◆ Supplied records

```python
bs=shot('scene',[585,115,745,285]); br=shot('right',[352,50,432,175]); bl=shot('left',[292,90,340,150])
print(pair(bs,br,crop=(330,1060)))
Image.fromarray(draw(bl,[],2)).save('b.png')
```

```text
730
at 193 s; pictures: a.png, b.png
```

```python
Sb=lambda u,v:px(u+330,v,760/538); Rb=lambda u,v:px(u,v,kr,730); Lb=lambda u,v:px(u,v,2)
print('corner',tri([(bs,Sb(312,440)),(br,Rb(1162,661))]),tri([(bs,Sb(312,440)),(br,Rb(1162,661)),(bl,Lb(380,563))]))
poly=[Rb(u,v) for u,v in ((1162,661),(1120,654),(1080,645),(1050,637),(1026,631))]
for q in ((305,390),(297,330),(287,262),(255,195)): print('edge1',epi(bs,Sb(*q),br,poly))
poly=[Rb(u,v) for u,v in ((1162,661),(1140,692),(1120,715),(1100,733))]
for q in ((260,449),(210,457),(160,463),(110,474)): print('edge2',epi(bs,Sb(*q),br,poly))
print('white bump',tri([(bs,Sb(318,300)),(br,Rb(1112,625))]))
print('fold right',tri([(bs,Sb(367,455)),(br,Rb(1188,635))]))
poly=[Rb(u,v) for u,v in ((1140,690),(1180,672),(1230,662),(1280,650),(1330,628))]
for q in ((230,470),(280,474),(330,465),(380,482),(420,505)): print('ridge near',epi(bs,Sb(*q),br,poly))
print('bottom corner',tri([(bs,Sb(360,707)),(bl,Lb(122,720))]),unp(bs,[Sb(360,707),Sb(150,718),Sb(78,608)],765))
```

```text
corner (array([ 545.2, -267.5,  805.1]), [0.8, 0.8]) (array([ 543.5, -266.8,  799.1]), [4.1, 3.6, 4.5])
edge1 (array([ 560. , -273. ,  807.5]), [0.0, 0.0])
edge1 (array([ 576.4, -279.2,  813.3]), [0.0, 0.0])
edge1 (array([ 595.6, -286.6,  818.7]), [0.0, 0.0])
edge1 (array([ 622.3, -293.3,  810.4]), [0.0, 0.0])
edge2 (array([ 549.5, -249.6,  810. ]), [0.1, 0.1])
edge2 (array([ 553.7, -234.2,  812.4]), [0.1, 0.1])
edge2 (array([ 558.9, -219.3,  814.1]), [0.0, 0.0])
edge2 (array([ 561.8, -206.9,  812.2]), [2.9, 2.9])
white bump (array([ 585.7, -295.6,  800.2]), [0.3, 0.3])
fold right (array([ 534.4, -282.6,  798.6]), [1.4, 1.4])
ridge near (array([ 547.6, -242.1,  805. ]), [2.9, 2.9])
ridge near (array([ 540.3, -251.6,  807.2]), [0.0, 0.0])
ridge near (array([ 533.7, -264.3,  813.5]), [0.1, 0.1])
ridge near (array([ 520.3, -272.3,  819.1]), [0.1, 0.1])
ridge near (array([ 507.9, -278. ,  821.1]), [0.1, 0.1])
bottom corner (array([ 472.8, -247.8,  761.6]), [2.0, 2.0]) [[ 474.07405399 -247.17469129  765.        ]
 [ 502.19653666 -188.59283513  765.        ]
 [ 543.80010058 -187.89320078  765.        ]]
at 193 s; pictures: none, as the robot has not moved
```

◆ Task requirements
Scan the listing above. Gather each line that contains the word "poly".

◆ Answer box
poly=[Rb(u,v) for u,v in ((1162,661),(1120,654),(1080,645),(1050,637),(1026,631))]
for q in ((305,390),(297,330),(287,262),(255,195)): print('edge1',epi(bs,Sb(*q),br,poly))
poly=[Rb(u,v) for u,v in ((1162,661),(1140,692),(1120,715),(1100,733))]
for q in ((260,449),(210,457),(160,463),(110,474)): print('edge2',epi(bs,Sb(*q),br,poly))
poly=[Rb(u,v) for u,v in ((1140,690),(1180,672),(1230,662),(1280,650),(1330,628))]
for q in ((230,470),(280,474),(330,465),(380,482),(420,505)): print('ridge near',epi(bs,Sb(*q),br,poly))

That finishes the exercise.